Advance the conversation. This is my next point. Telling our own stories is not just about us. It is a conversation with others, exploring larger purposes and other worlds and different ways of thinking. Your education is not a bubble. Think of it as an escape hatch, from what Nigerian novelist and former Radcliffe Fellow Chimamanda Adichie calls “The Danger of a Single Story.” She has observed, “[h]ow impressionable and vulnerable we are in the face of a story.” Not because it may be untrue, but because, in her words, “[stories] are incomplete. They make one story become the only story,” even though “[m]any stories matter.” For four years you have learned the rewards of other stories, and the risk of critical misunderstandings when they go unheard—whether those stories emerge from the Office for LGBTQ Life, or the Black Lives Matter movement, or the international conversation on sexual assault—and perhaps most powerfully, from one another.
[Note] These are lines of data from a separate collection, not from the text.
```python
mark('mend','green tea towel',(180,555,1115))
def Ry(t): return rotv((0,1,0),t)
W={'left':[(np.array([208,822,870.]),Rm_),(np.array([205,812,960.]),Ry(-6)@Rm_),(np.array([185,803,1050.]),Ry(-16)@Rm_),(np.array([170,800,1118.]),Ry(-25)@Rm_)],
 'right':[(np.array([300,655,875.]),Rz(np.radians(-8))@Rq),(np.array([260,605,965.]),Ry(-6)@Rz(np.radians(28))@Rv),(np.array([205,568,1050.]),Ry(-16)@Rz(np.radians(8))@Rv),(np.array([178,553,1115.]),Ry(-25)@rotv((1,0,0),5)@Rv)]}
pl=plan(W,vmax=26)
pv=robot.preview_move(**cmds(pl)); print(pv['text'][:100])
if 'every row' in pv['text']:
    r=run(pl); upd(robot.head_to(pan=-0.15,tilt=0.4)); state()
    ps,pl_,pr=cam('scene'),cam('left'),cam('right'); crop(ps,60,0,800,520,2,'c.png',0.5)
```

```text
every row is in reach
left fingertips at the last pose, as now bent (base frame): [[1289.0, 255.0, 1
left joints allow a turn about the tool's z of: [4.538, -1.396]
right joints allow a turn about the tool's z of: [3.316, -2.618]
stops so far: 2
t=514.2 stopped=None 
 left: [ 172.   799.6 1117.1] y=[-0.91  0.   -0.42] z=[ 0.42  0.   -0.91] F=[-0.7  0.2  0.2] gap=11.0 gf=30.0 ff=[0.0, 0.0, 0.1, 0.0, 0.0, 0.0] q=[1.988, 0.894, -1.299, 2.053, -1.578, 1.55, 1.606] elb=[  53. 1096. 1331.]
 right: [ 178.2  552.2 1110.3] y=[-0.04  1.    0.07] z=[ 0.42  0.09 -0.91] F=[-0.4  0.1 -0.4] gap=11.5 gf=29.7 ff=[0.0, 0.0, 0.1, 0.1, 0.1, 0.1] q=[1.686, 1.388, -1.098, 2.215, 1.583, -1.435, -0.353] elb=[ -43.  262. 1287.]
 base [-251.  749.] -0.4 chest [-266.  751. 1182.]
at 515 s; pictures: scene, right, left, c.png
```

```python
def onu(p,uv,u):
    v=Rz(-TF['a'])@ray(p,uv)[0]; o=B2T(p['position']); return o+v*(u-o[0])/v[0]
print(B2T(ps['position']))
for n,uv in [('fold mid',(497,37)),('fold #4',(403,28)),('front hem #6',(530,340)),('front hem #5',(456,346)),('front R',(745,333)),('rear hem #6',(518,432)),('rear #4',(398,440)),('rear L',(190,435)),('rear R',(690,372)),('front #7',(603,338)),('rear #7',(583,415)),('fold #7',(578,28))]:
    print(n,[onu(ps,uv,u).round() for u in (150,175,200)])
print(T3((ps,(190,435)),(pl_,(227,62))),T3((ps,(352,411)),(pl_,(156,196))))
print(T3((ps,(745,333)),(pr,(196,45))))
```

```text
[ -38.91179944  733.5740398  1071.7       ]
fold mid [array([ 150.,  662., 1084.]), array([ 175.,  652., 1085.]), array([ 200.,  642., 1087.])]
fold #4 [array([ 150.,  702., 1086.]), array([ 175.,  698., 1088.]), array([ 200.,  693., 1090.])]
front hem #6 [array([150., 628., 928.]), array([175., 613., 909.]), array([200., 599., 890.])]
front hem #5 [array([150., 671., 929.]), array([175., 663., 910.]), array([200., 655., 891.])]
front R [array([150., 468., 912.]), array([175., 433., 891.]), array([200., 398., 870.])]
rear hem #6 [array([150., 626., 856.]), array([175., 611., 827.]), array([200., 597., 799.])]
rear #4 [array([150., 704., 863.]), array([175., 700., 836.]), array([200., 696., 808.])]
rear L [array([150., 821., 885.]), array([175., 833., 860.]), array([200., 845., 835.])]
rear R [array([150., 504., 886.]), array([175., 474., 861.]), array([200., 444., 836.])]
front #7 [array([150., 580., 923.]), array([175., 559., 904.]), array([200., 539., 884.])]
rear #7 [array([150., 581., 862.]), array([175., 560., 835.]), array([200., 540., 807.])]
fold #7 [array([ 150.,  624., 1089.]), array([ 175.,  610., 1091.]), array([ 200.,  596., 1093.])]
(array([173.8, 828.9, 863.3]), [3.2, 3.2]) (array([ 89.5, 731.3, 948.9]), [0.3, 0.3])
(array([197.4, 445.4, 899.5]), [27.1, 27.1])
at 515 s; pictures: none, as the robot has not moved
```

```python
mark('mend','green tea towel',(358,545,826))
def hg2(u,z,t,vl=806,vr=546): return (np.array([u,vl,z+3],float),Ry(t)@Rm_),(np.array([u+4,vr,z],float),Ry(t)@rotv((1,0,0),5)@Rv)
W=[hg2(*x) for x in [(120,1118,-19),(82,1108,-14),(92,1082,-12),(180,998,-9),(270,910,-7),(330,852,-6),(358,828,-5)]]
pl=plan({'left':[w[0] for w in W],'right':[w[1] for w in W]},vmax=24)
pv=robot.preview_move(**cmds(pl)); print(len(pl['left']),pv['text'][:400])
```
This is precious knowledge. Only by knowing that other stories are possible can we imagine a different future. What will medicine look like in the 21st century? Energy? Migration? How will cities be designed? The question, as one of you wrote in the Crimson, is not “What am [I] going to be,” but “What problem do [I] solve?”
Which brings me to my final point: keep revising. Every story is only a draft. We re-tell even our oldest sagas—whether of Hamilton and the American Revolution or of Harvard itself. The best education prepares you because it is unsettling, an obstacle course that forces us to question and push and reinvent ourselves, and the world, in a new way. Steven Spielberg, who will speak to us on Thursday, has explained the foundation of his powerful storytelling. He says: “Fear is my fuel. I get to the brink of not knowing what to do and that’s when I get my best ideas.”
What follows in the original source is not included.